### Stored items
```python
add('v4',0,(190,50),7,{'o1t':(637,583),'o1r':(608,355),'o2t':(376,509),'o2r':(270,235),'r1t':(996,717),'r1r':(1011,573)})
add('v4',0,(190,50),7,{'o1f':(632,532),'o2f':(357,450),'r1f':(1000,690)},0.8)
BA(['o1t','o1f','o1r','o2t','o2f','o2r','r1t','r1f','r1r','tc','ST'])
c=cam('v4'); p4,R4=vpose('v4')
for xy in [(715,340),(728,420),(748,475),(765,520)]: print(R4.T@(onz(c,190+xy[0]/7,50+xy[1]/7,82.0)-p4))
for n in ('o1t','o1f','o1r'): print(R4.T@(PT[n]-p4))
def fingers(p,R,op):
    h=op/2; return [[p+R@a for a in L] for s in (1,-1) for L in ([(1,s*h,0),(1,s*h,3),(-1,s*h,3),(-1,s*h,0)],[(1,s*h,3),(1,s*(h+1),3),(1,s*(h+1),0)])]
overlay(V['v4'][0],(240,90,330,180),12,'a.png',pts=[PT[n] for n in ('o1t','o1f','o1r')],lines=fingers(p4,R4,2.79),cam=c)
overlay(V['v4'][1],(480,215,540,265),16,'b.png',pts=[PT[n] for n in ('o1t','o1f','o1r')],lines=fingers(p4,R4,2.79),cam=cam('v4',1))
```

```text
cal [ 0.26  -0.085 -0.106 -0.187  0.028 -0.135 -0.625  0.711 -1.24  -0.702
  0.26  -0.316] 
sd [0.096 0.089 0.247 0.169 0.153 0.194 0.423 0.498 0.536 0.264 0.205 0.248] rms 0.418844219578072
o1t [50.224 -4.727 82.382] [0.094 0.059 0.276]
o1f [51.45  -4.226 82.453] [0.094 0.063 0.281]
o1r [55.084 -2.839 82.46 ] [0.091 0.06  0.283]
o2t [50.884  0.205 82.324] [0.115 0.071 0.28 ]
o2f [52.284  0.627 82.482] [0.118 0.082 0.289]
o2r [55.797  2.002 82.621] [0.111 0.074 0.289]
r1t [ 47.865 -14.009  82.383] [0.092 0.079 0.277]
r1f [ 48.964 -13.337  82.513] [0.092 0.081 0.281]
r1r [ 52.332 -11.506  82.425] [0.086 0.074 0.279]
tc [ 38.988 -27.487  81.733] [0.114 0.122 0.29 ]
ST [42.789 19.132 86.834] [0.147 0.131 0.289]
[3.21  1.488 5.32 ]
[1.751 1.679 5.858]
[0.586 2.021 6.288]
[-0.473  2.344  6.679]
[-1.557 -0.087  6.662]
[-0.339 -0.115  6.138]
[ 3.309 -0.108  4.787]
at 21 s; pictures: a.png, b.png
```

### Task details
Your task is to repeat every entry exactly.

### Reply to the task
```python
add('v4',0,(190,50),7,{'o1t':(637,583),'o1r':(608,355),'o2t':(376,509),'o2r':(270,235),'r1t':(996,717),'r1r':(1011,573)})
add('v4',0,(190,50),7,{'o1f':(632,532),'o2f':(357,450),'r1f':(1000,690)},0.8)
BA(['o1t','o1f','o1r','o2t','o2f','o2r','r1t','r1f','r1r','tc','ST'])
c=cam('v4'); p4,R4=vpose('v4')
for xy in [(715,340),(728,420),(748,475),(765,520)]: print(R4.T@(onz(c,190+xy[0]/7,50+xy[1]/7,82.0)-p4))
for n in ('o1t','o1f','o1r'): print(R4.T@(PT[n]-p4))
def fingers(p,R,op):
    h=op/2; return [[p+R@a for a in L] for s in (1,-1) for L in ([(1,s*h,0),(1,s*h,3),(-1,s*h,3),(-1,s*h,0)],[(1,s*h,3),(1,s*(h+1),3),(1,s*(h+1),0)])]
overlay(V['v4'][0],(240,90,330,180),12,'a.png',pts=[PT[n] for n in ('o1t','o1f','o1r')],lines=fingers(p4,R4,2.79),cam=c)
overlay(V['v4'][1],(480,215,540,265),16,'b.png',pts=[PT[n] for n in ('o1t','o1f','o1r')],lines=fingers(p4,R4,2.79),cam=cam('v4',1))
```

```text
cal [ 0.26  -0.085 -0.106 -0.187  0.028 -0.135 -0.625  0.711 -1.24  -0.702
  0.26  -0.316] 
sd [0.096 0.089 0.247 0.169 0.153 0.194 0.423 0.498 0.536 0.264 0.205 0.248] rms 0.418844219578072
o1t [50.224 -4.727 82.382] [0.094 0.059 0.276]
o1f [51.45  -4.226 82.453] [0.094 0.063 0.281]
o1r [55.084 -2.839 82.46 ] [0.091 0.06  0.283]
o2t [50.884  0.205 82.324] [0.115 0.071 0.28 ]
o2f [52.284  0.627 82.482] [0.118 0.082 0.289]
o2r [55.797  2.002 82.621] [0.111 0.074 0.289]
r1t [ 47.865 -14.009  82.383] [0.092 0.079 0.277]
r1f [ 48.964 -13.337  82.513] [0.092 0.081 0.281]
r1r [ 52.332 -11.506  82.425] [0.086 0.074 0.279]
tc [ 38.988 -27.487  81.733] [0.114 0.122 0.29 ]
ST [42.789 19.132 86.834] [0.147 0.131 0.289]
[3.21  1.488 5.32 ]
[1.751 1.679 5.858]
[0.586 2.021 6.288]
[-0.473  2.344  6.679]
[-1.557 -0.087  6.662]
[-0.339 -0.115  6.138]
[ 3.309 -0.108  4.787]
at 21 s; pictures: a.png, b.png
```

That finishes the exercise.